Walls

Vicious was rarely present in his Mars apartment.

Once he had caught one of the syndicate's cleaning personnel with his hand on the door. That hand and the rest of the employee had left in a zipped black bag. It was bad enough that the syndicate elders had tried bugging his ships, especially after he'd started to gain his own followers. The rest of the apartment was obviously wired, and he could care less, but that room…

The door was rigged with an alarm system, one that would slice an intruder to small, cauterized pieces. Less messy that way. Not that mess wasn't fun in its own right. But if it had time to sit, well, that left stains, which meant even more cleaning personnel.

Early morning, before dawn. Vicious had risen from a dream, eyes open within a heartbeat of a dream's end. It had been--he forgot what it had been. That always happened. Never mind.

Morning. Katas.

Rumpled, draw-string sweat pants.

No shoes.

No shirt.

No hair brushing.

A morsel of food for the bird, then into the room.

No windows, so no sunlight.

Sometimes he used candles, sometimes he kept it pitch black. Today, he wanted to see. Small, naked bulb hanging from the ceiling, bright enough to see the walls.

That dream. Nightmare.

Vicious picked up and unsheathed his katana. He hated practicing with anything less than the deadly blade.

First movement, slow, stretching, and precise. Power.

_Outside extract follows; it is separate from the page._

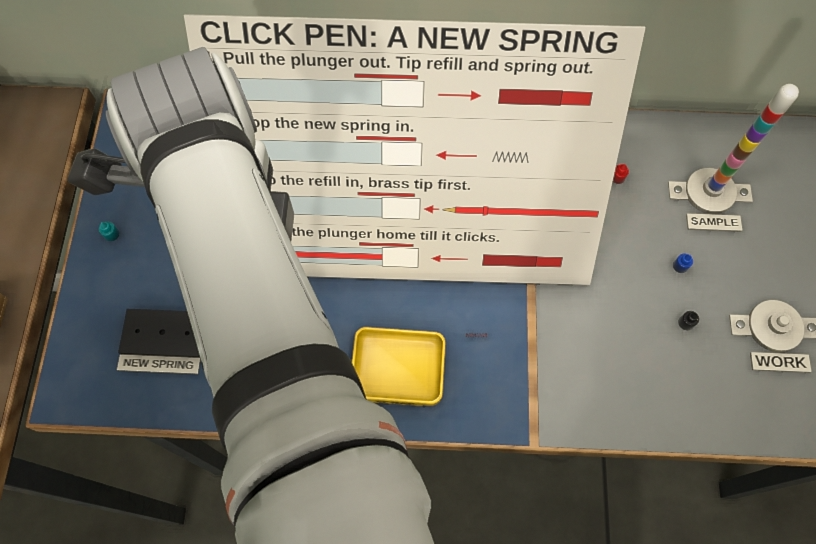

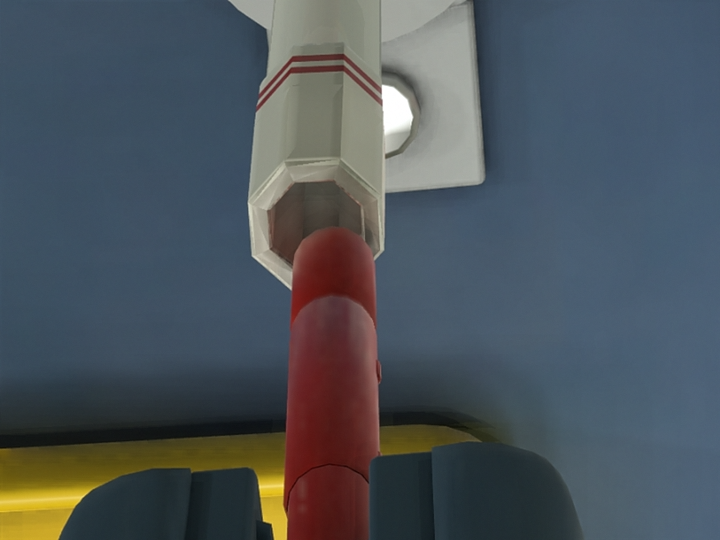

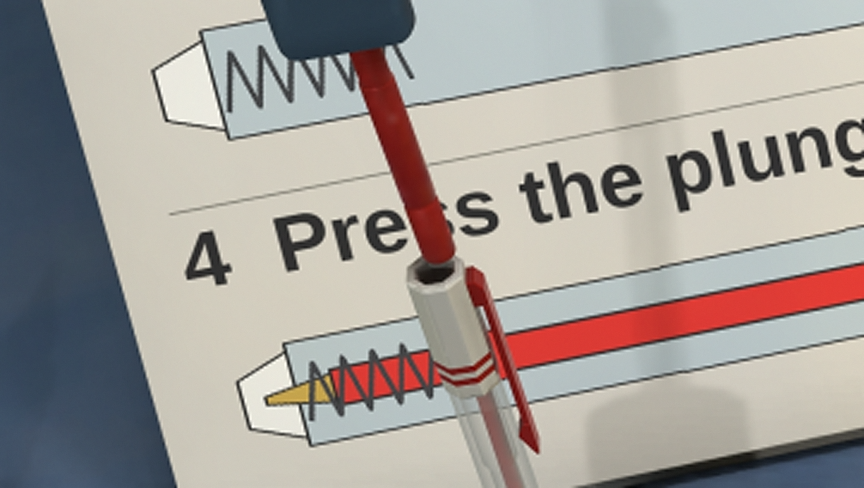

The east side of the room.

Small picture, tacked at eye level. The smell of sand and scorpions in Vicious's nostrils, even now. He'd betrayed the man in the mug shot. Put him away, locked up tight till the threat he'd presented could be nullified. It was a spite, to prove that it could be done.

And it had been.

Second movement, faster. More fluid.

West side of the room.

A shelf there, a gun that he didn't use anymore. A gift from a "friend." It was why Vicious didn't use guns anymore if he could possibly help it. The katana, much better. Cleaner. Could feel the ache of death with the blade. The slice of flesh.

Ironic, that the giver used a gun. So impersonal. But then, the giver also fought with bare hands. Perhaps there was balance in that. Perhaps it was the perfect weapon for the giver.

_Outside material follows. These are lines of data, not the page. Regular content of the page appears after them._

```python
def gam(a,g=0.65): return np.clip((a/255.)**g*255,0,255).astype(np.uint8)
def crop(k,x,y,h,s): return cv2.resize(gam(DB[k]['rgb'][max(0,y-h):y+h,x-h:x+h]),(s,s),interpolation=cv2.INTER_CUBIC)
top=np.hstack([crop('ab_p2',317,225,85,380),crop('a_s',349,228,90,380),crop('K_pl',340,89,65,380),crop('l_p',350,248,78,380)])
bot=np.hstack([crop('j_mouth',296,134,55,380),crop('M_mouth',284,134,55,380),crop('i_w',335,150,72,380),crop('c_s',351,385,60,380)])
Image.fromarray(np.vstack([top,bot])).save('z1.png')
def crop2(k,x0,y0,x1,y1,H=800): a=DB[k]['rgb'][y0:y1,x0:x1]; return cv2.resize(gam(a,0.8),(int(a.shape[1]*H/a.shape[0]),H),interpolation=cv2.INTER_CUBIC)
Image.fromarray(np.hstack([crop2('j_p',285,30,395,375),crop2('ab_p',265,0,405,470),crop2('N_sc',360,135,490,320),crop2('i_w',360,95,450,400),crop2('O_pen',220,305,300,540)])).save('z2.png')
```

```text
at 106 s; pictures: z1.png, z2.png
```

Not that Vicious cared. It didn't matter.

The giver had never been a friend, no matter what they'd believed at the time. So wrong. He'd known better before, on that damned moon. He'd locked away that other threat behind iron bars with the gift of a tune named after the woman on the north wall.

He'd been the giver for others, Vicious should have known someone would give something to him.

One hand presents, the other takes away. Slight of hand and distraction. How very accurate.

The west wall had betrayed Vicious. Had proved to him that his own betrayals were right, and the way things should be.

Damn dreams.

Third movement. More fluid, more graceful. He'd known this one the longest.

Katana reflecting the overhead light, Vicious paused, mid-movement. The bar of luminance cut the throat of the woman in the picture.

Sleeping. So she couldn't see him as he practiced. So she couldn't see him.

He knew where she was. Had known her path for nearly three years.

She was a threat to the syndicate if she talked, so they kept their leashes on her wherever she went. That was the excuse, the reason.

She knew, of course, that she was being watched. How could she not?

If it wasn't for the giver, she wouldn't have left. That's what Vicious tells himself with a balanced, quick slice of the katana. He knows it's a lie. He couldn't blame her, she should have never been with him in the first place. But it didn't stop their betrayal from solidifying the ice in his veins.

He'd known better, he'd known better all his life. Even Titan couldn't change that, he hadn't let it. They'd only taken away any doubt he had. They'd stolen it.

And he was glad. It had made him who he was today. The serpent. Poisonous and cold blooded.

Fast, striking movement, a slash and a spin, then stillness. He looked down the edge of the blade, sharp against the mirrored image of the gun.

A twist of his body and the reflection was gone. He didn't need it.

Three small objects, filling the room.

They'd taught him everything he'd already known.